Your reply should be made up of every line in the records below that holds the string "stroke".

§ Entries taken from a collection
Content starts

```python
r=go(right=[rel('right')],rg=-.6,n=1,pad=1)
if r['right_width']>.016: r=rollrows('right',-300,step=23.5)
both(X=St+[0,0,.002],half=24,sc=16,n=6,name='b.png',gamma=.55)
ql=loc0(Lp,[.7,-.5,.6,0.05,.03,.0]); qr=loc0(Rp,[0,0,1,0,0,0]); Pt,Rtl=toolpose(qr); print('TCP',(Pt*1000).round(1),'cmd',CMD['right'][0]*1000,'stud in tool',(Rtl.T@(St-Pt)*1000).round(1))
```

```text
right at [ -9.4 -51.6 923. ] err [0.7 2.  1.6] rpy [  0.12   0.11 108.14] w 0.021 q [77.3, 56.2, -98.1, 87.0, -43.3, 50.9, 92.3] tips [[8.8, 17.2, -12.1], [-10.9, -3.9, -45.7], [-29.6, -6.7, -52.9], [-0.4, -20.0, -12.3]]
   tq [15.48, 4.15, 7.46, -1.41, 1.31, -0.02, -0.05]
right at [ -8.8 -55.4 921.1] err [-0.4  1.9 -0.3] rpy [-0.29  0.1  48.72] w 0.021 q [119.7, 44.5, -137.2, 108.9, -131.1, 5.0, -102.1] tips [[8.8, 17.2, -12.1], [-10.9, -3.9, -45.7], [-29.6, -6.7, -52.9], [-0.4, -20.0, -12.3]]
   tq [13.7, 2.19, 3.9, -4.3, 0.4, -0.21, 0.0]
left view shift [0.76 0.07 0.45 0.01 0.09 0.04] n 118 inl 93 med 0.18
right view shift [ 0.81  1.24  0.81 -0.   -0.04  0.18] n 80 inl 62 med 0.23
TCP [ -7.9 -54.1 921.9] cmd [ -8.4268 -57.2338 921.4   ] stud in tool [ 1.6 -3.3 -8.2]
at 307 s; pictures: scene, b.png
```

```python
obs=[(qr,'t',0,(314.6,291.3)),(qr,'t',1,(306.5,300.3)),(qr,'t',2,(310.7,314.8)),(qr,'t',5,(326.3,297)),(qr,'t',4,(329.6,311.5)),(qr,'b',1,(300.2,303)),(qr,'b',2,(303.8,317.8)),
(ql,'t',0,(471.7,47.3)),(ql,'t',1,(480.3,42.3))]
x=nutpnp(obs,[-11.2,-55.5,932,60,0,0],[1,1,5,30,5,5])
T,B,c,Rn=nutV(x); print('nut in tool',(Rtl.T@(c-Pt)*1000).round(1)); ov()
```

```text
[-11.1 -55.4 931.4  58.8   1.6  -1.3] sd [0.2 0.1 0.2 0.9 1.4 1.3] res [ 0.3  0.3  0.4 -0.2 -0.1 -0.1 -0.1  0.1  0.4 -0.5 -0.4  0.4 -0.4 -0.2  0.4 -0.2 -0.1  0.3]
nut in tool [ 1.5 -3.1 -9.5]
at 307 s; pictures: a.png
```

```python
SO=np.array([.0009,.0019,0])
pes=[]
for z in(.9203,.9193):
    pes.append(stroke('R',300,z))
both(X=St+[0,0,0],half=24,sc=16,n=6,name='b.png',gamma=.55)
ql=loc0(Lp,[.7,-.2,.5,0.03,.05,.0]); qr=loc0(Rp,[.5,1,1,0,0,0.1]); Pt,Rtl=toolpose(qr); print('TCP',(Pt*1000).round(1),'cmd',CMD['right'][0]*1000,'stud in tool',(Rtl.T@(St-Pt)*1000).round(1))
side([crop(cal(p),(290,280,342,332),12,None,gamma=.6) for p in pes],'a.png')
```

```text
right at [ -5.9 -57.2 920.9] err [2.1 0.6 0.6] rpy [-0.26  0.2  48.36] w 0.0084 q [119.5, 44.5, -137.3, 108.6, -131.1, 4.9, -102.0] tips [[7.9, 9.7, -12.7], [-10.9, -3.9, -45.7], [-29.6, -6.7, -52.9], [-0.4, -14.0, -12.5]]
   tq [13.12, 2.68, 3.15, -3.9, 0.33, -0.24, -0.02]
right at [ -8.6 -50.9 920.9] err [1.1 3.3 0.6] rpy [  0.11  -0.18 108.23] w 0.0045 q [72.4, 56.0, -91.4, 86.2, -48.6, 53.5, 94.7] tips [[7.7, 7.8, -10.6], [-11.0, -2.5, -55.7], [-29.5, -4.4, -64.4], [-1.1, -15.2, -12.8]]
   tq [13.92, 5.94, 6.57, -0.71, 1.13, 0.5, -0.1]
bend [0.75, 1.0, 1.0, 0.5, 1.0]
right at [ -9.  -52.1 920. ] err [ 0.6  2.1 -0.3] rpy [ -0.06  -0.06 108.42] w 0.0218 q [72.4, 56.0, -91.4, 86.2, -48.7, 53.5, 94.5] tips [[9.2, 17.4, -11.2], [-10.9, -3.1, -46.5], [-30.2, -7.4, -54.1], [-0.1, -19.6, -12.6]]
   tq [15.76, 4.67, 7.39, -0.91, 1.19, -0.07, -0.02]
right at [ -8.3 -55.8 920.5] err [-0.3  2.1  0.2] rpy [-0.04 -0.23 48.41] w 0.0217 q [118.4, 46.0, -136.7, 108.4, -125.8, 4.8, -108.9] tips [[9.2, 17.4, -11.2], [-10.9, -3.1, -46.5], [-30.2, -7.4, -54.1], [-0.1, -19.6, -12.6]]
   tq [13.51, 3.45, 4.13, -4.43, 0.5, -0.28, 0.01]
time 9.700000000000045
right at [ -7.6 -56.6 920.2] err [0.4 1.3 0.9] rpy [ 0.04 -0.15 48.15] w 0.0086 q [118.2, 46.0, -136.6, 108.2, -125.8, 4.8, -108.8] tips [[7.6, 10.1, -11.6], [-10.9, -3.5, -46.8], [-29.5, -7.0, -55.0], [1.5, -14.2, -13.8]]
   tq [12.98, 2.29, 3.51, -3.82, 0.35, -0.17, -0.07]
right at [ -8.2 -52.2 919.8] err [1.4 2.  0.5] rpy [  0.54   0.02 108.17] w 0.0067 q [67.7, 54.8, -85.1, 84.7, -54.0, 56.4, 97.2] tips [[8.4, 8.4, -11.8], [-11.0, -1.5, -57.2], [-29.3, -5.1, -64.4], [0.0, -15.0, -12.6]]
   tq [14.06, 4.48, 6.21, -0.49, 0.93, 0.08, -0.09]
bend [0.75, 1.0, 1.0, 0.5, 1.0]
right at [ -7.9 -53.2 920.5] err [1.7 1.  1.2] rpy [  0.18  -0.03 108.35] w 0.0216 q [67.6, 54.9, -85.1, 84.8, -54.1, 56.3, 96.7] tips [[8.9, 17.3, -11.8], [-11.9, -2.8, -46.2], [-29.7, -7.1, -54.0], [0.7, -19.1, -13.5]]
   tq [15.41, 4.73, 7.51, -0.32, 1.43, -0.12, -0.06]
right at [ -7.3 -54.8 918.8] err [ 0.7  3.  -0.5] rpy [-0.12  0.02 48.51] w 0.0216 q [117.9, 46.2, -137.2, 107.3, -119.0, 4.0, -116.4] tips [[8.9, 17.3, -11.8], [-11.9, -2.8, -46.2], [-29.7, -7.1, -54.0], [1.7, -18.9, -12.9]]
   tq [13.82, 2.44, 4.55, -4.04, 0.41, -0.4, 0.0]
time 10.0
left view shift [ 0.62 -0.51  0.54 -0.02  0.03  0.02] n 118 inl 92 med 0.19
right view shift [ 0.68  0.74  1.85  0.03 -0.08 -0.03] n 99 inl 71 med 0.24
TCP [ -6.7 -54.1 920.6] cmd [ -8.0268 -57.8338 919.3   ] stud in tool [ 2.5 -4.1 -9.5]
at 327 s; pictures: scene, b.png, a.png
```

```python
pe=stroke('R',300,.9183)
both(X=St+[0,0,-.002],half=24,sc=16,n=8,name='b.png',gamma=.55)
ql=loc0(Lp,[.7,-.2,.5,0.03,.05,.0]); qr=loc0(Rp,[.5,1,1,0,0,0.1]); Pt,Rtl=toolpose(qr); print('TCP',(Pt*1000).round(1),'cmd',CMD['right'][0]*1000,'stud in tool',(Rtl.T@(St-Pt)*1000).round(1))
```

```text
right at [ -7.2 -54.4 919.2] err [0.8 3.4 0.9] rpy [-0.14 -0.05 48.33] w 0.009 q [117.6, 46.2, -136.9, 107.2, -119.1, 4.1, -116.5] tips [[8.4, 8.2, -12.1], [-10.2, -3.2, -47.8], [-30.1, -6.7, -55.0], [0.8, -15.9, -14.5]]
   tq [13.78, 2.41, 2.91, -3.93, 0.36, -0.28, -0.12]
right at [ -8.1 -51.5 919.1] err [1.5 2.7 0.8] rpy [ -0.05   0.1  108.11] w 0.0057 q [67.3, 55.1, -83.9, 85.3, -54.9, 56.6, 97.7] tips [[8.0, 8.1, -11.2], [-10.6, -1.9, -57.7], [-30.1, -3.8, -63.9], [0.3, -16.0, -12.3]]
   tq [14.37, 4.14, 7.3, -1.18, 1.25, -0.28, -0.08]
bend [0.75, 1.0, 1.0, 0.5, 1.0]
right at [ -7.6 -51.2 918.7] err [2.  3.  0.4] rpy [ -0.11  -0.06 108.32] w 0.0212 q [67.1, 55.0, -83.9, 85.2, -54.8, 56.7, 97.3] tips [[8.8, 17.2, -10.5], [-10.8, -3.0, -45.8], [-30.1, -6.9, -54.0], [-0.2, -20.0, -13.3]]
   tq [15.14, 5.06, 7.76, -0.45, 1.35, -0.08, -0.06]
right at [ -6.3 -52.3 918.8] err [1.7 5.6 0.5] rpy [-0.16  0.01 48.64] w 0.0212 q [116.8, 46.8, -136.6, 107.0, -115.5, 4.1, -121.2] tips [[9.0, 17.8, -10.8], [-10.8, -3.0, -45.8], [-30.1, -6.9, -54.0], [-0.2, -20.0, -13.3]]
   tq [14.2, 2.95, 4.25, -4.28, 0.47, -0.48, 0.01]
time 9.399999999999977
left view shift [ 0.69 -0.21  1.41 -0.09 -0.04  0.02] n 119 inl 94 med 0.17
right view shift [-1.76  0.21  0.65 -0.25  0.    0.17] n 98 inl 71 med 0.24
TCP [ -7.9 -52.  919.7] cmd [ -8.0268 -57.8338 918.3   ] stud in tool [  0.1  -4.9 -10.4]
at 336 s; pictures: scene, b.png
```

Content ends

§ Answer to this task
    pes.append(stroke('R',300,z))
pe=stroke('R',300,.9183)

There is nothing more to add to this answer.